Hydrogen-atom abstraction from methane by stoichiometric vanadium-silicon heteronuclear oxide cluster cations

Vanadium-silicon heteronuclear oxide cluster cations were prepared by laser ablation of a V/Si mixed sample in an O₂ background. Reactions of the heteronuclear oxide cations with methane in a fast-flow reactor were studied with a time-of-flight (TOF) mass spectrometer to detect the cluster distribution before and after the reactions.

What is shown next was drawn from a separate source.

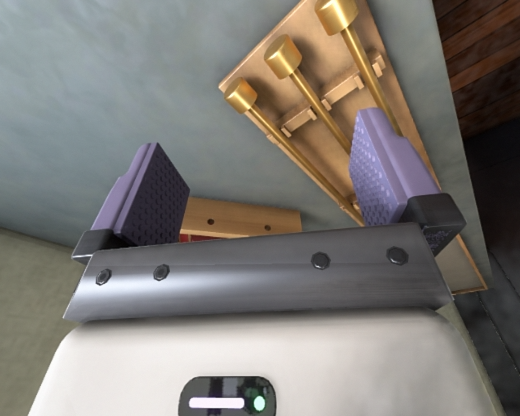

Hydrogen abstraction reactions were identified over stoichiometric cluster cations [(V₂O ₅)_n(SiO₂)_m] ⁺ (n = 1, m = 1-4; n = 2, m = 1), and the estimated first-order rate constants for the reactions were close to that of the homonuclear oxide cluster V ₄O₁₀⁺ with methane. Density functional calculations were performed to study the structural, bonding, electronic, and reactivity properties of these stoichiometric oxide clusters. Terminal-oxygen-centered radicals (O_t') were found in all of the stable isomers. These O_t' radicals are active sites of the clusters in reaction with CH₄. The O_t' radicals in [V ₂O5(SiO₂)_1-4] + clusters are bonded with Si rather than V atoms. All the hydrogen abstraction reactions are favorable both thermodynamically and ki- netically. This work reveals the unique properties of metal/nonmetal heteronuclear oxide clusters, and may provide new insights into CH₄ activation on silica-supported vanadium oxide catalysts.